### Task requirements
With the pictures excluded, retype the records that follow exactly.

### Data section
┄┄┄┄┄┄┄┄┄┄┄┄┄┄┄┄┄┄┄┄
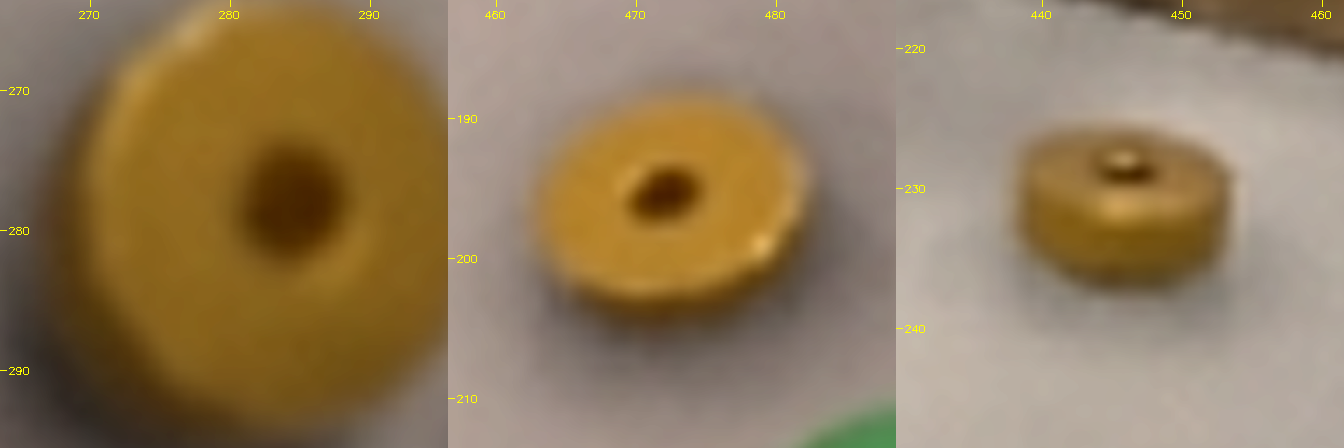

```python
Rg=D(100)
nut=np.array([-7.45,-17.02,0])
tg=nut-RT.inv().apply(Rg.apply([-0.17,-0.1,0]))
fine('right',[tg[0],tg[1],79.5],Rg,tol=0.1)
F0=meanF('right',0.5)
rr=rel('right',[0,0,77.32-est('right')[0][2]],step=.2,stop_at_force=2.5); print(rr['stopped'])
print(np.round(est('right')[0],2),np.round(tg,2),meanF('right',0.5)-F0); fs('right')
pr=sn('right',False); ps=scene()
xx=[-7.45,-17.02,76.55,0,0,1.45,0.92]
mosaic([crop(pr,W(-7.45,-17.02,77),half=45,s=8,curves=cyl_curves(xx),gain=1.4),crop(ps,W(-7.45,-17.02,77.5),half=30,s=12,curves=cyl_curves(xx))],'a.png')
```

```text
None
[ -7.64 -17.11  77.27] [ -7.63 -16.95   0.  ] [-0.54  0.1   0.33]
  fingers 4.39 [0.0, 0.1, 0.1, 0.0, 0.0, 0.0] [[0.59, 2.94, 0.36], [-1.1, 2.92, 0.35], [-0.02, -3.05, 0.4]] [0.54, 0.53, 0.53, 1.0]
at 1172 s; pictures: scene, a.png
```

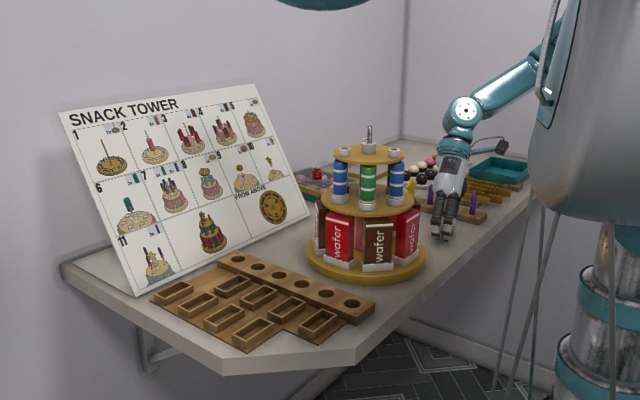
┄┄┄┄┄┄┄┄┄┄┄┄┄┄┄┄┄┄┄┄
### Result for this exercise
```python
Rg=D(100)
nut=np.array([-7.45,-17.02,0])
tg=nut-RT.inv().apply(Rg.apply([-0.17,-0.1,0]))
fine('right',[tg[0],tg[1],79.5],Rg,tol=0.1)
F0=meanF('right',0.5)
rr=rel('right',[0,0,77.32-est('right')[0][2]],step=.2,stop_at_force=2.5); print(rr['stopped'])
print(np.round(est('right')[0],2),np.round(tg,2),meanF('right',0.5)-F0); fs('right')
pr=sn('right',False); ps=scene()
xx=[-7.45,-17.02,76.55,0,0,1.45,0.92]
mosaic([crop(pr,W(-7.45,-17.02,77),half=45,s=8,curves=cyl_curves(xx),gain=1.4),crop(ps,W(-7.45,-17.02,77.5),half=30,s=12,curves=cyl_curves(xx))],'a.png')
```

```text
None
[ -7.64 -17.11  77.27] [ -7.63 -16.95   0.  ] [-0.54  0.1   0.33]
  fingers 4.39 [0.0, 0.1, 0.1, 0.0, 0.0, 0.0] [[0.59, 2.94, 0.36], [-1.1, 2.92, 0.35], [-0.02, -3.05, 0.4]] [0.54, 0.53, 0.53, 1.0]
at 1172 s; pictures: scene, a.png
```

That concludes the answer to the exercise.